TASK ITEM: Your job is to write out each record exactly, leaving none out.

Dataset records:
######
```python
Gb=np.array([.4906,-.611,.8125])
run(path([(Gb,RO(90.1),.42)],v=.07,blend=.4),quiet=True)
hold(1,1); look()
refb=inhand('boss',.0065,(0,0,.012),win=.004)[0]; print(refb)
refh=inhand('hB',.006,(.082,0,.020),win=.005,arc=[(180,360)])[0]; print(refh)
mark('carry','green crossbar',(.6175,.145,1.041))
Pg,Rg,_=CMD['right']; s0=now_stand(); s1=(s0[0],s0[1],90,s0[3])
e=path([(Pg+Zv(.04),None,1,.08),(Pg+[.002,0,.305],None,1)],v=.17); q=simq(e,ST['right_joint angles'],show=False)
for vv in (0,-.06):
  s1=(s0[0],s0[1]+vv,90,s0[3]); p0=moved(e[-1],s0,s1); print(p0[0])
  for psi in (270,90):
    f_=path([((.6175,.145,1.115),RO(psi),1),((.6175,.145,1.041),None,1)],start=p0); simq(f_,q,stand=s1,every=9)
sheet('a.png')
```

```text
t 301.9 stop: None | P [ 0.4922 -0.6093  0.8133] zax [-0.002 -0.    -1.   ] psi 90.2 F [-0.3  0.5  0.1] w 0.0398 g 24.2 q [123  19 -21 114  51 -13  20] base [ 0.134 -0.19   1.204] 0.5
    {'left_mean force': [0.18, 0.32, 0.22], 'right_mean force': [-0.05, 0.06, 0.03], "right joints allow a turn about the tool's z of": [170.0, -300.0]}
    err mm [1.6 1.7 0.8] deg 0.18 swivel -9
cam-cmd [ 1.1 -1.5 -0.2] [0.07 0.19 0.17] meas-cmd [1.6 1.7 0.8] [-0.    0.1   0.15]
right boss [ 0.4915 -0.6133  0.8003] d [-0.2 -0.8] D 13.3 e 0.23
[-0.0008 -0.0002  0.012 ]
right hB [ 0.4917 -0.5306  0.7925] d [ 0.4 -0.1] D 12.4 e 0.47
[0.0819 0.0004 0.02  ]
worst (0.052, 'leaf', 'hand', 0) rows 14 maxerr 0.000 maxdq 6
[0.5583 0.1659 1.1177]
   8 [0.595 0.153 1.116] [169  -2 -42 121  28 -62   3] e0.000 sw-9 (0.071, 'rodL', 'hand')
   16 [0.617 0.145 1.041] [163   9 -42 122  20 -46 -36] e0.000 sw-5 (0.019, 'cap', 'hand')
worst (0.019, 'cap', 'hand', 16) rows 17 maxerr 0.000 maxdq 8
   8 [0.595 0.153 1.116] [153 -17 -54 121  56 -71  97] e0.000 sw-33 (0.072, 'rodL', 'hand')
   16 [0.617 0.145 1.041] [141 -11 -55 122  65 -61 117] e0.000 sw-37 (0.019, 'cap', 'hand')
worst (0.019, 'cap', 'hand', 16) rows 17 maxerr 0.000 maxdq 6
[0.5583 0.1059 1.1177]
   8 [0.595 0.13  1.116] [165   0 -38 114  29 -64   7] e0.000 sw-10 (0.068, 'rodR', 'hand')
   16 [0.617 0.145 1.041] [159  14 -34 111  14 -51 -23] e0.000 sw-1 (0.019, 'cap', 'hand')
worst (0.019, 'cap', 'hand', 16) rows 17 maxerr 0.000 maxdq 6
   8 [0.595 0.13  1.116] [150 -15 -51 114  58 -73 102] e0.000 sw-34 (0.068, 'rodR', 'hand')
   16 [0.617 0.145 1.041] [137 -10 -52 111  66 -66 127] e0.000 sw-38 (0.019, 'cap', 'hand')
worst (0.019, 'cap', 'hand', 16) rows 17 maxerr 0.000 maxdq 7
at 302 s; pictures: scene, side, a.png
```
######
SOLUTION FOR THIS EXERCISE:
```python
Gb=np.array([.4906,-.611,.8125])
run(path([(Gb,RO(90.1),.42)],v=.07,blend=.4),quiet=True)
hold(1,1); look()
refb=inhand('boss',.0065,(0,0,.012),win=.004)[0]; print(refb)
refh=inhand('hB',.006,(.082,0,.020),win=.005,arc=[(180,360)])[0]; print(refh)
mark('carry','green crossbar',(.6175,.145,1.041))
Pg,Rg,_=CMD['right']; s0=now_stand(); s1=(s0[0],s0[1],90,s0[3])
e=path([(Pg+Zv(.04),None,1,.08),(Pg+[.002,0,.305],None,1)],v=.17); q=simq(e,ST['right_joint angles'],show=False)
for vv in (0,-.06):
  s1=(s0[0],s0[1]+vv,90,s0[3]); p0=moved(e[-1],s0,s1); print(p0[0])
  for psi in (270,90):
    f_=path([((.6175,.145,1.115),RO(psi),1),((.6175,.145,1.041),None,1)],start=p0); simq(f_,q,stand=s1,every=9)
sheet('a.png')
```

```text
t 301.9 stop: None | P [ 0.4922 -0.6093  0.8133] zax [-0.002 -0.    -1.   ] psi 90.2 F [-0.3  0.5  0.1] w 0.0398 g 24.2 q [123  19 -21 114  51 -13  20] base [ 0.134 -0.19   1.204] 0.5
    {'left_mean force': [0.18, 0.32, 0.22], 'right_mean force': [-0.05, 0.06, 0.03], "right joints allow a turn about the tool's z of": [170.0, -300.0]}
    err mm [1.6 1.7 0.8] deg 0.18 swivel -9
cam-cmd [ 1.1 -1.5 -0.2] [0.07 0.19 0.17] meas-cmd [1.6 1.7 0.8] [-0.    0.1   0.15]
right boss [ 0.4915 -0.6133  0.8003] d [-0.2 -0.8] D 13.3 e 0.23
[-0.0008 -0.0002  0.012 ]
right hB [ 0.4917 -0.5306  0.7925] d [ 0.4 -0.1] D 12.4 e 0.47
[0.0819 0.0004 0.02  ]
worst (0.052, 'leaf', 'hand', 0) rows 14 maxerr 0.000 maxdq 6
[0.5583 0.1659 1.1177]
   8 [0.595 0.153 1.116] [169  -2 -42 121  28 -62   3] e0.000 sw-9 (0.071, 'rodL', 'hand')
   16 [0.617 0.145 1.041] [163   9 -42 122  20 -46 -36] e0.000 sw-5 (0.019, 'cap', 'hand')
worst (0.019, 'cap', 'hand', 16) rows 17 maxerr 0.000 maxdq 8
   8 [0.595 0.153 1.116] [153 -17 -54 121  56 -71  97] e0.000 sw-33 (0.072, 'rodL', 'hand')
   16 [0.617 0.145 1.041] [141 -11 -55 122  65 -61 117] e0.000 sw-37 (0.019, 'cap', 'hand')
worst (0.019, 'cap', 'hand', 16) rows 17 maxerr 0.000 maxdq 6
[0.5583 0.1059 1.1177]
   8 [0.595 0.13  1.116] [165   0 -38 114  29 -64   7] e0.000 sw-10 (0.068, 'rodR', 'hand')
   16 [0.617 0.145 1.041] [159  14 -34 111  14 -51 -23] e0.000 sw-1 (0.019, 'cap', 'hand')
worst (0.019, 'cap', 'hand', 16) rows 17 maxerr 0.000 maxdq 6
   8 [0.595 0.13  1.116] [150 -15 -51 114  58 -73 102] e0.000 sw-34 (0.068, 'rodR', 'hand')
   16 [0.617 0.145 1.041] [137 -10 -52 111  66 -66 127] e0.000 sw-38 (0.019, 'cap', 'hand')
worst (0.019, 'cap', 'hand', 16) rows 17 maxerr 0.000 maxdq 7
at 302 s; pictures: scene, side, a.png
```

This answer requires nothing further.